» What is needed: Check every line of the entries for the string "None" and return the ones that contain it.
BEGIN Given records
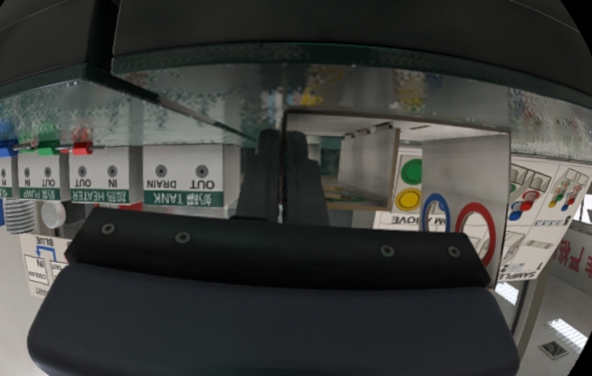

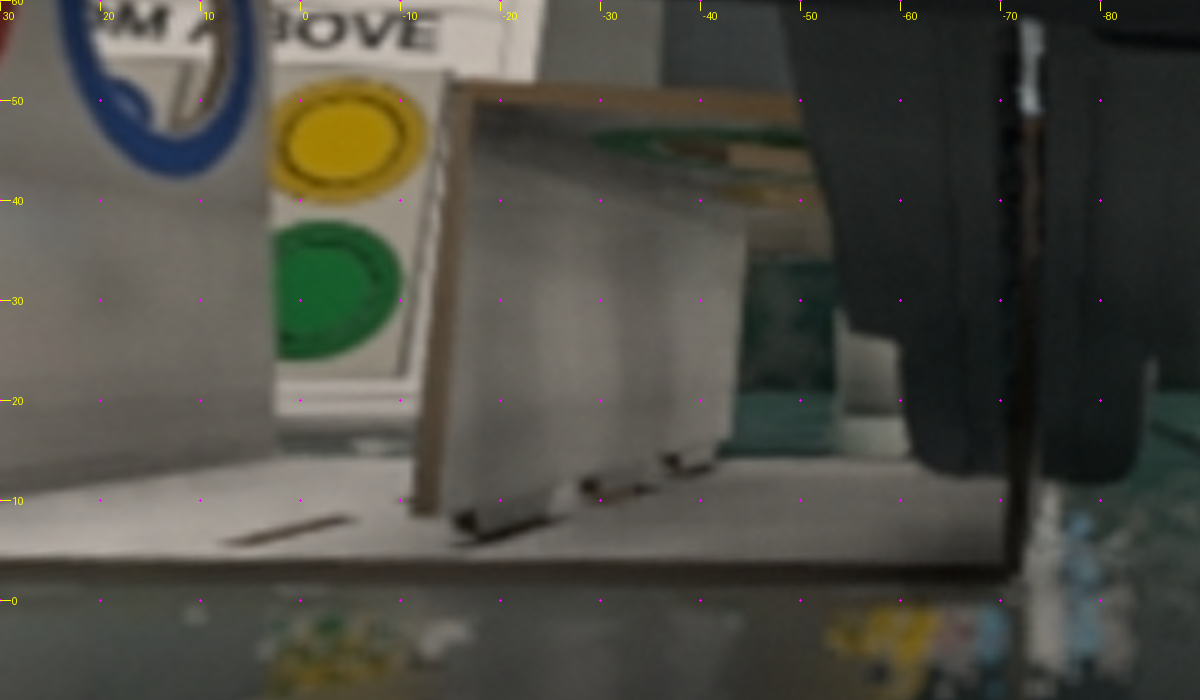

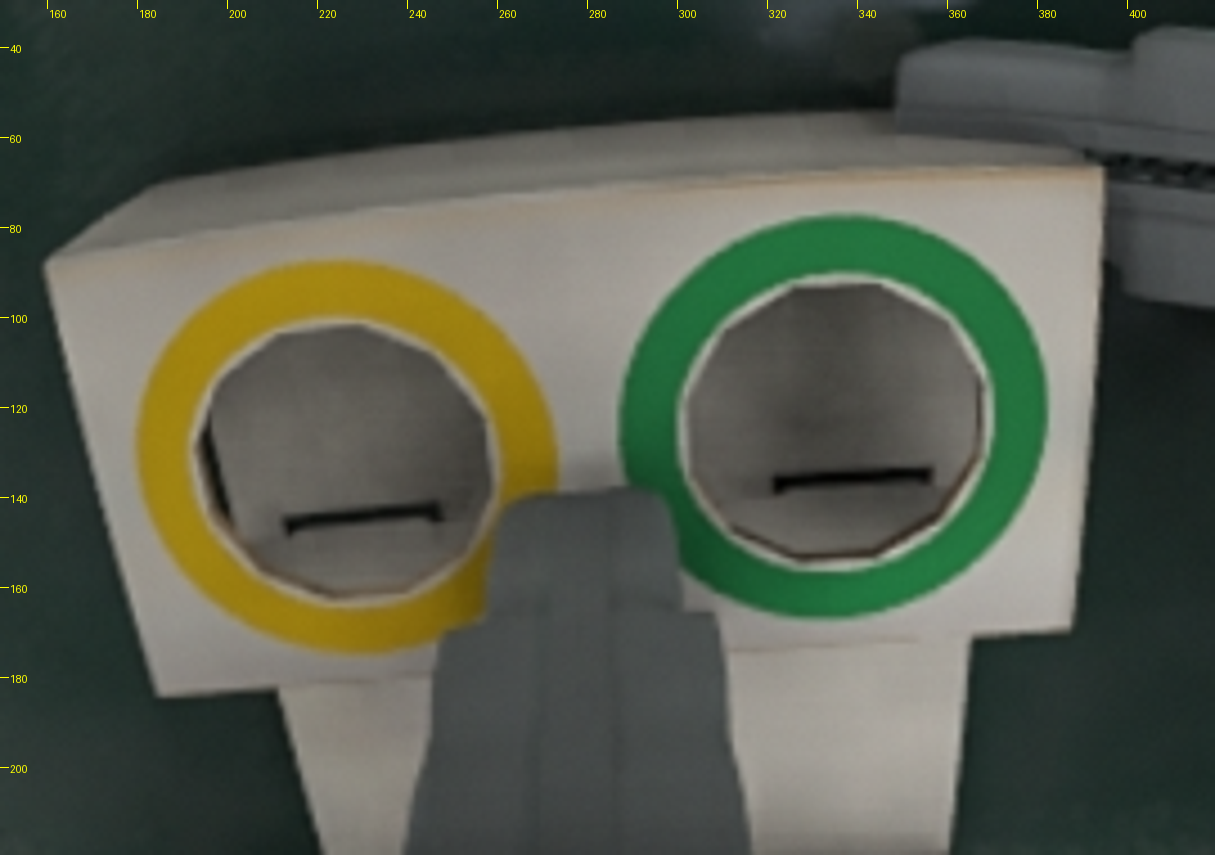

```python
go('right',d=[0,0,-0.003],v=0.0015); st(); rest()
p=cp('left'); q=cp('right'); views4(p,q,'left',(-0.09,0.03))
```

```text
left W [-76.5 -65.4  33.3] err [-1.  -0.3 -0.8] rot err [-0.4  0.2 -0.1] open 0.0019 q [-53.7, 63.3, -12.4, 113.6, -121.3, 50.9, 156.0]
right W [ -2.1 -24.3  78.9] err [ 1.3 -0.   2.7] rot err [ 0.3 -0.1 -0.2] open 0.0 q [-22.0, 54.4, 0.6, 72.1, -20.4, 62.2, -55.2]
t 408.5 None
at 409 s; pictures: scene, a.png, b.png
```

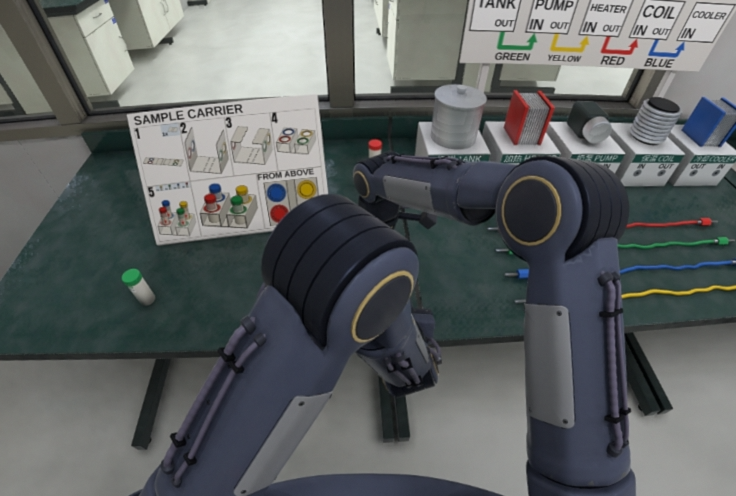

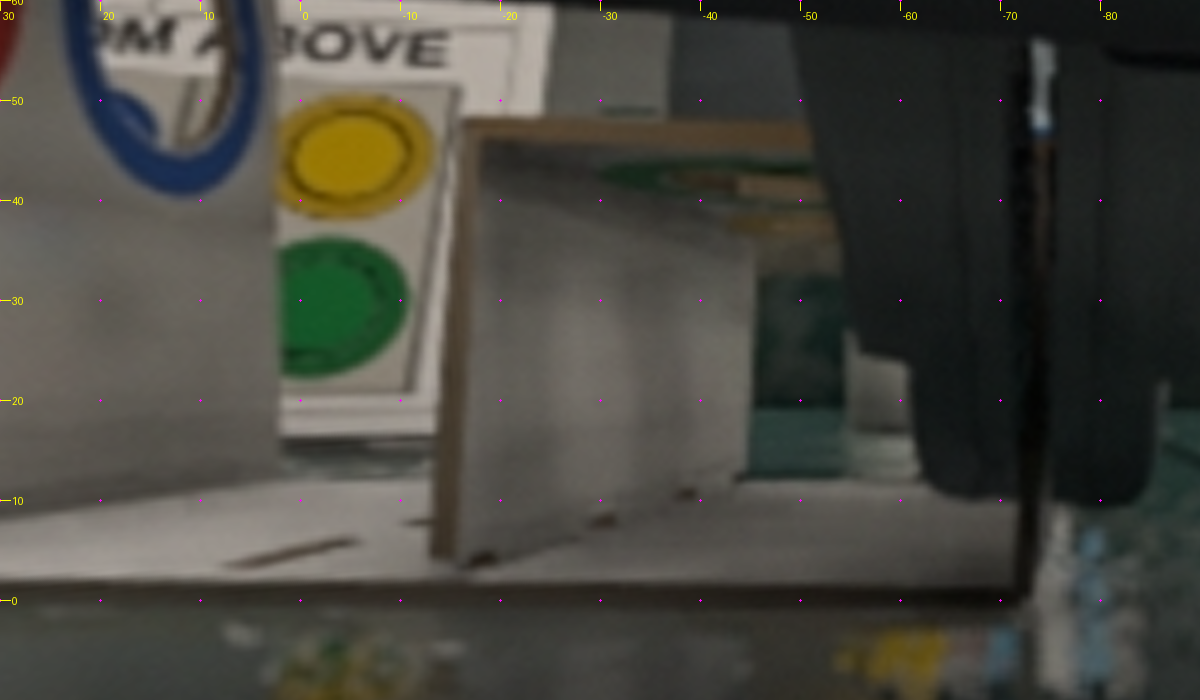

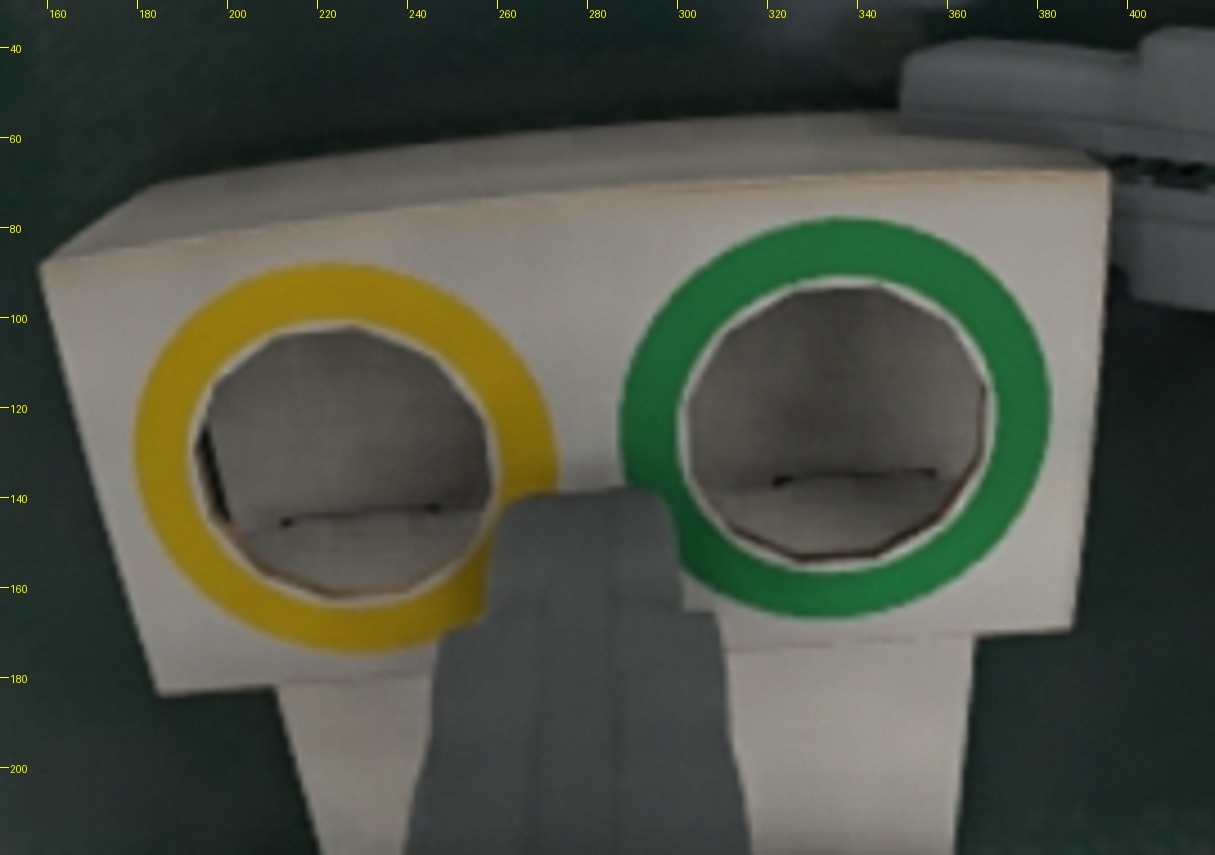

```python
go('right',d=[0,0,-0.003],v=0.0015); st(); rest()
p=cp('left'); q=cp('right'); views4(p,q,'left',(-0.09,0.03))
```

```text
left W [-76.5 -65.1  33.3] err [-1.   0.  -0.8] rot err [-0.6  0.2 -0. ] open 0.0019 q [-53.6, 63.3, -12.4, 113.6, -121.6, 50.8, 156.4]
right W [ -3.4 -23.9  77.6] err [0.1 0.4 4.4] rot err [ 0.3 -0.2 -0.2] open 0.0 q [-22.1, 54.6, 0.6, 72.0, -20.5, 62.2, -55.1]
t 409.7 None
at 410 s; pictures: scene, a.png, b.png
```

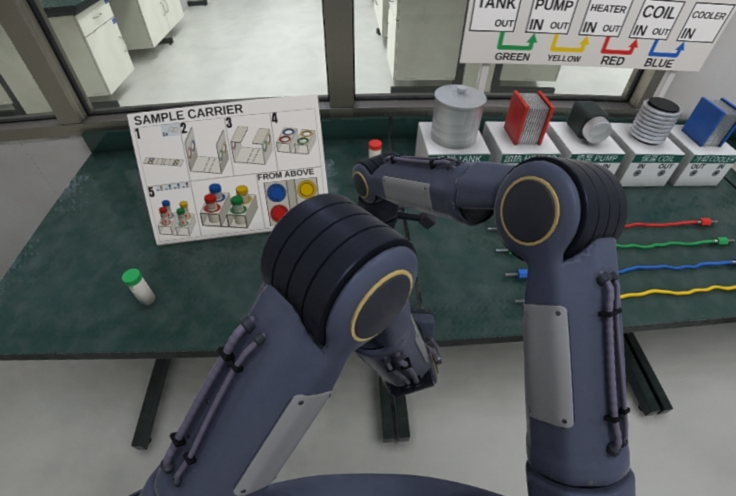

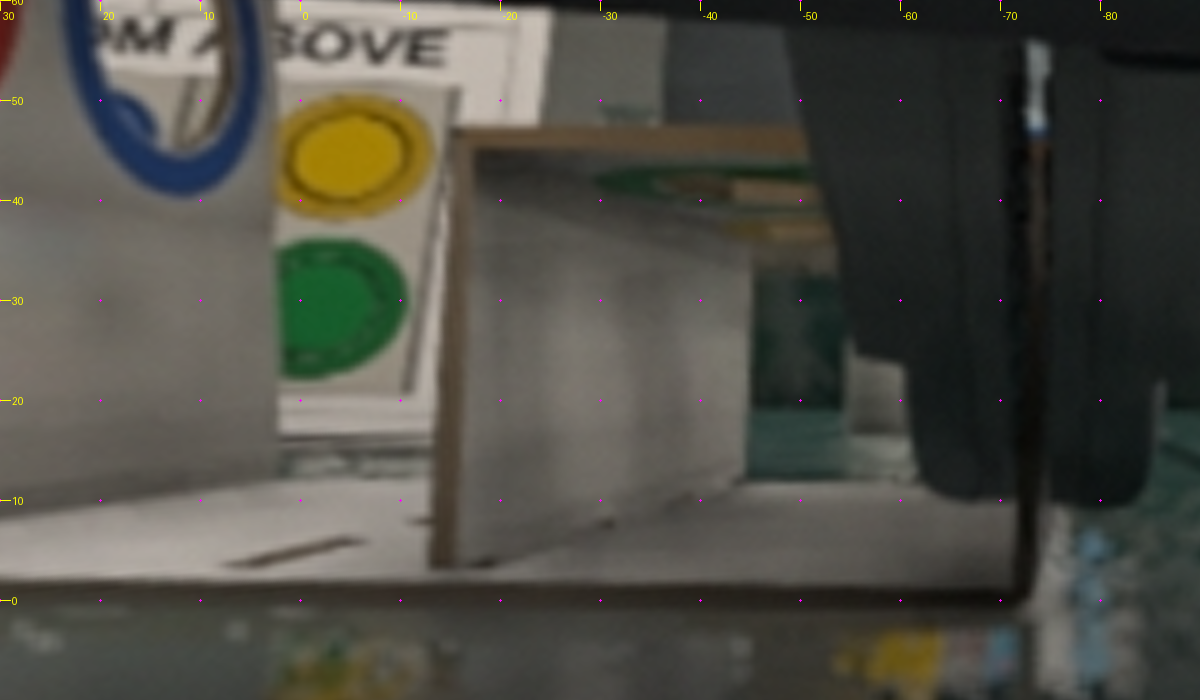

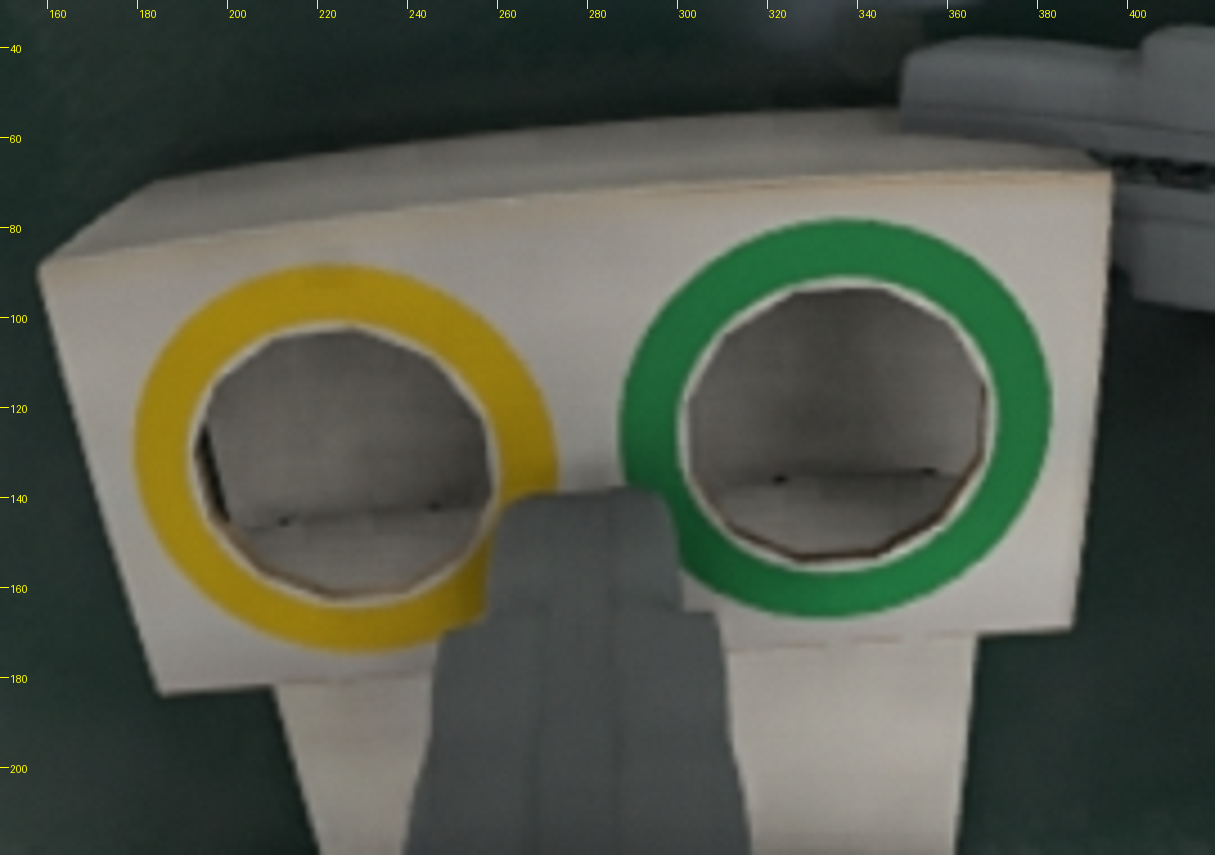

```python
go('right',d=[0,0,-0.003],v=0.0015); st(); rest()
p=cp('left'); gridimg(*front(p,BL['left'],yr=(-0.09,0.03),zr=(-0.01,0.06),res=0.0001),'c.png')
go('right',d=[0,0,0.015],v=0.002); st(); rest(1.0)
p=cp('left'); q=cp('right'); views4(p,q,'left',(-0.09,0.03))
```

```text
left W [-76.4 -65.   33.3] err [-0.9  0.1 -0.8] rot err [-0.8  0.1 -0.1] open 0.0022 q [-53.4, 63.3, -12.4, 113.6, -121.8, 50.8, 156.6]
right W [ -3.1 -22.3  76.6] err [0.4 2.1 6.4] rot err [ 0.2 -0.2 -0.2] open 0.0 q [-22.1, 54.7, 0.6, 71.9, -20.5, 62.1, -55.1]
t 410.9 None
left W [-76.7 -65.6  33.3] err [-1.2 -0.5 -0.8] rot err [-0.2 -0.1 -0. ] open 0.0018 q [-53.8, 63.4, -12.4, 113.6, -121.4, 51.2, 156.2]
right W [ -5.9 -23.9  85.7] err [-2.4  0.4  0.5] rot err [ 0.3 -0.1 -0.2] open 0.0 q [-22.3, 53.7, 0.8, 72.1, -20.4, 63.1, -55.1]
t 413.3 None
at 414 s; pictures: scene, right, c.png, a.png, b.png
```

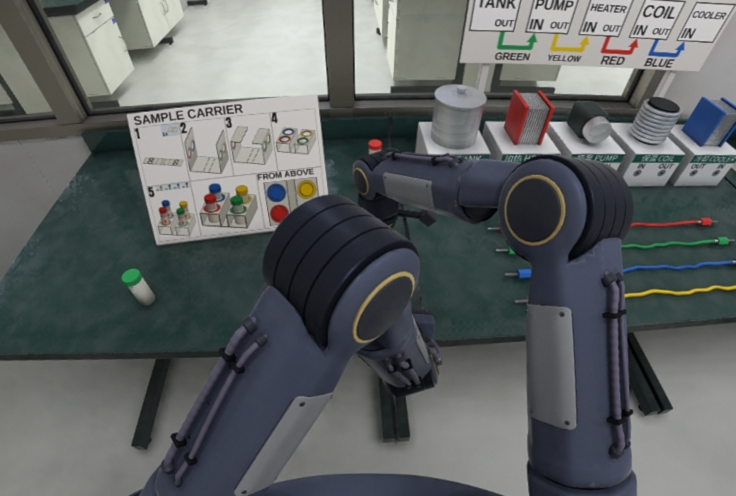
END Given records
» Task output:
t 408.5 None
t 409.7 None
t 410.9 None
t 413.3 None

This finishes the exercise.